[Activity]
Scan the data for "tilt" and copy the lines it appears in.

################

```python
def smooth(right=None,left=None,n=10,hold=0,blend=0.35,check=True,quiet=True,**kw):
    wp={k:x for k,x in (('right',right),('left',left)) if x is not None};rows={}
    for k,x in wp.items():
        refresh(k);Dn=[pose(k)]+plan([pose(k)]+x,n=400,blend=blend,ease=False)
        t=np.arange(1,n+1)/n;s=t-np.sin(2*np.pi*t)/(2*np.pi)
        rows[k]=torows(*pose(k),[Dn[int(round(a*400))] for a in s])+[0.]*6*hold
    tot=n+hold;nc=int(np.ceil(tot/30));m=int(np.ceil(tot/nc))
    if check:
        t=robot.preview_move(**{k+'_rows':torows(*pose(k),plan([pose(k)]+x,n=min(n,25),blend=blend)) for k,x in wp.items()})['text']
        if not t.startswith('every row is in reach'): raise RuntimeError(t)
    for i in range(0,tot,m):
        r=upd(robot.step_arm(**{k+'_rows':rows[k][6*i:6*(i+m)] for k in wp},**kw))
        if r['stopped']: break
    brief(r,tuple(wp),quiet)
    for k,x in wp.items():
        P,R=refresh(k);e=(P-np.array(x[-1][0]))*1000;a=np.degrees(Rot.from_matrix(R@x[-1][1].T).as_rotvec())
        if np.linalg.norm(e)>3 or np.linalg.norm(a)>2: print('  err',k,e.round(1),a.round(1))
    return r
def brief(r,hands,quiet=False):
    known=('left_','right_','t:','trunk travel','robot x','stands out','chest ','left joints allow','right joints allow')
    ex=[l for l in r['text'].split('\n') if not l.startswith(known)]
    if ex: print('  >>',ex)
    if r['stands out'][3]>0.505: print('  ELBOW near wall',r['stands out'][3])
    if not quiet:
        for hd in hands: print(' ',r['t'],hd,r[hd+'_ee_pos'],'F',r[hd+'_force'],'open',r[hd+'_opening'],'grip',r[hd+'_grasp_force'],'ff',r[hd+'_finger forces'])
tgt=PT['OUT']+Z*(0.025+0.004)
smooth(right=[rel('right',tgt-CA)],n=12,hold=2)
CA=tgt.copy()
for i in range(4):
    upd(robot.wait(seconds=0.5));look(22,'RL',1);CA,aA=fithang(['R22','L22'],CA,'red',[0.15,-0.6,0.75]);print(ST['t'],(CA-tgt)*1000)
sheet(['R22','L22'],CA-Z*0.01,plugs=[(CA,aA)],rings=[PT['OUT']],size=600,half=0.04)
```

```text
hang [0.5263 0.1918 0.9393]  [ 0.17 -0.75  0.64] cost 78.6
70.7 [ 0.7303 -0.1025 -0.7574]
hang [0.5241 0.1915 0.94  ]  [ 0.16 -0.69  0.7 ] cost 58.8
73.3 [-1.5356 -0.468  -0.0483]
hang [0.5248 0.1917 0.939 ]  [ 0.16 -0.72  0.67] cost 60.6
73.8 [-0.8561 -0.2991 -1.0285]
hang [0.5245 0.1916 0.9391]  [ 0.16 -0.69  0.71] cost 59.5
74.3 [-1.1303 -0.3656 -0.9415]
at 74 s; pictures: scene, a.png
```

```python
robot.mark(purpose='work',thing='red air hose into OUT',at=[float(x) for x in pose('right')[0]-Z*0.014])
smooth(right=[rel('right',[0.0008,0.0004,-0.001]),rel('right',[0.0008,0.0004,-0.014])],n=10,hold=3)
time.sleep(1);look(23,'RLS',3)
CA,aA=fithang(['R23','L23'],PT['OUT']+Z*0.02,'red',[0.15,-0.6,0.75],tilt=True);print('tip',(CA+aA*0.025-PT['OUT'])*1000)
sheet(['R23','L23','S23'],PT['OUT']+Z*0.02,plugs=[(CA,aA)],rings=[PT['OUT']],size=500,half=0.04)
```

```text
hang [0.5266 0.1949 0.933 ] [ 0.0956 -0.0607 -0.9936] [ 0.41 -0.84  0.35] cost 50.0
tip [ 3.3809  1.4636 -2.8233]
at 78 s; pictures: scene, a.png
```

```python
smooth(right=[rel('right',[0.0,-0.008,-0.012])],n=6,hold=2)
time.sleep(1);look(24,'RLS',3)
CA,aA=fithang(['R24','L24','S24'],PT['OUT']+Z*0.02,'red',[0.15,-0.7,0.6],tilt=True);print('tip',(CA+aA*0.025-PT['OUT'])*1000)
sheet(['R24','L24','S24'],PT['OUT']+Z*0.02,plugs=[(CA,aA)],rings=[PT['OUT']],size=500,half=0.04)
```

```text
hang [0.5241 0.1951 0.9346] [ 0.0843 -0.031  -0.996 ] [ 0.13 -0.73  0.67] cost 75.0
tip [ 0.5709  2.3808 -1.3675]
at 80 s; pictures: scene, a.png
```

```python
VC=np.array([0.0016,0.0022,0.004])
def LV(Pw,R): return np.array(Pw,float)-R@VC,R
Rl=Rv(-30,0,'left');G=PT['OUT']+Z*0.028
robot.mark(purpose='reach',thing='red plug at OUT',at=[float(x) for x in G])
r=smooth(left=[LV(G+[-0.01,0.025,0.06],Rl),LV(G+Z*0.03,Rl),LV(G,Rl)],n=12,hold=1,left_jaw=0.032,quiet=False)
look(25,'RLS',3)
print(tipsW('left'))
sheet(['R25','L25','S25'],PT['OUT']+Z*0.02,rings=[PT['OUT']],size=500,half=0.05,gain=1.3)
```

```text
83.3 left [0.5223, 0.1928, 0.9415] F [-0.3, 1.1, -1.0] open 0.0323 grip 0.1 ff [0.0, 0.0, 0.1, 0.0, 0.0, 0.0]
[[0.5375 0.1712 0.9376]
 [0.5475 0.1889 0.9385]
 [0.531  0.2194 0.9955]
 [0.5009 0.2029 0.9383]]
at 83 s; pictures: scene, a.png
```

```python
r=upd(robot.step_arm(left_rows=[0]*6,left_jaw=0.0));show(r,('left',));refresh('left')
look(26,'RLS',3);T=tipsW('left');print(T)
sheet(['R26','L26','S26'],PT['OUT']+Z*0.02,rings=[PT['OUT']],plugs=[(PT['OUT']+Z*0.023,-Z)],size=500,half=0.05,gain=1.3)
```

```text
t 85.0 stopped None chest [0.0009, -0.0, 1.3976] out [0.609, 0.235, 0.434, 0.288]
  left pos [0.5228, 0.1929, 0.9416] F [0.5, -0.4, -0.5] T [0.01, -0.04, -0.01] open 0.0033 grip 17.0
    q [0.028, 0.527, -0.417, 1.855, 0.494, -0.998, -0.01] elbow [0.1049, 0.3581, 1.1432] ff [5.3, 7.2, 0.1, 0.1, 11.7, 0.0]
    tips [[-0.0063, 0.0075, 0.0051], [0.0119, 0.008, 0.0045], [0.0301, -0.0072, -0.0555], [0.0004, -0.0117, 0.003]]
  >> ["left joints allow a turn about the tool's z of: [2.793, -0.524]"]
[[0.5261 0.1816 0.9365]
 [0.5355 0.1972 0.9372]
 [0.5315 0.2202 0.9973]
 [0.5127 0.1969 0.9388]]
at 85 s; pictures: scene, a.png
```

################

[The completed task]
CA,aA=fithang(['R23','L23'],PT['OUT']+Z*0.02,'red',[0.15,-0.6,0.75],tilt=True);print('tip',(CA+aA*0.025-PT['OUT'])*1000)
CA,aA=fithang(['R24','L24','S24'],PT['OUT']+Z*0.02,'red',[0.15,-0.7,0.6],tilt=True);print('tip',(CA+aA*0.025-PT['OUT'])*1000)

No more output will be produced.